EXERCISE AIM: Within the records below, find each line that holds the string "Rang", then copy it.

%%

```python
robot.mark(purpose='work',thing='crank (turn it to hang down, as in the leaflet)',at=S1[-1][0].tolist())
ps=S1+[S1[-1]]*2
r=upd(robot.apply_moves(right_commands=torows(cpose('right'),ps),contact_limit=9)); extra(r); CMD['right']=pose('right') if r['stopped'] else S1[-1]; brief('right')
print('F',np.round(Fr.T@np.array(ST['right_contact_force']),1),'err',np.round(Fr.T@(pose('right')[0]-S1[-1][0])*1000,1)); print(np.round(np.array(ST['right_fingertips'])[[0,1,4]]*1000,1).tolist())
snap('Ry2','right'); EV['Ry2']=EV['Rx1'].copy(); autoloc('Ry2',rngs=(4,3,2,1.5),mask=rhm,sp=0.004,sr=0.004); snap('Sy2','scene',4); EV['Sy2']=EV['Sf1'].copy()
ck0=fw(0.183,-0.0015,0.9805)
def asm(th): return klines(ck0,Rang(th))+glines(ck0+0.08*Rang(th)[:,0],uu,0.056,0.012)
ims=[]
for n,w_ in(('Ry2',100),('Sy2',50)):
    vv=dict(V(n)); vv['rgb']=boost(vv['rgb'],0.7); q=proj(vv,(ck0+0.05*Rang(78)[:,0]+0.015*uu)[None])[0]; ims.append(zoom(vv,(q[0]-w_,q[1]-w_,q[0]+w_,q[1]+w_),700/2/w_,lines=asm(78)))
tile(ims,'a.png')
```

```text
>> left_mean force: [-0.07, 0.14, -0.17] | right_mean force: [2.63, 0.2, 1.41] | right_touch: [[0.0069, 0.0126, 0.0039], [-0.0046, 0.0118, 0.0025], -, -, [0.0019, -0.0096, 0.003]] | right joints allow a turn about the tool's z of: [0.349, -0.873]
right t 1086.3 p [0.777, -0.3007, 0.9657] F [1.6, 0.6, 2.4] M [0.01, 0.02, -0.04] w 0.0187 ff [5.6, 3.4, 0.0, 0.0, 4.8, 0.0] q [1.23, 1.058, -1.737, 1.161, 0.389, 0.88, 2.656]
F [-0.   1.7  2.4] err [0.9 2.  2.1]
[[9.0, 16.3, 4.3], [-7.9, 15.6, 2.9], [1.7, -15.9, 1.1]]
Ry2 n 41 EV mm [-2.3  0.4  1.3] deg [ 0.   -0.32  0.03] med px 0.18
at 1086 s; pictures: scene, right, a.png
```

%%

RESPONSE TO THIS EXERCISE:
def asm(th): return klines(ck0,Rang(th))+glines(ck0+0.08*Rang(th)[:,0],uu,0.056,0.012)
    vv=dict(V(n)); vv['rgb']=boost(vv['rgb'],0.7); q=proj(vv,(ck0+0.05*Rang(78)[:,0]+0.015*uu)[None])[0]; ims.append(zoom(vv,(q[0]-w_,q[1]-w_,q[0]+w_,q[1]+w_),700/2/w_,lines=asm(78)))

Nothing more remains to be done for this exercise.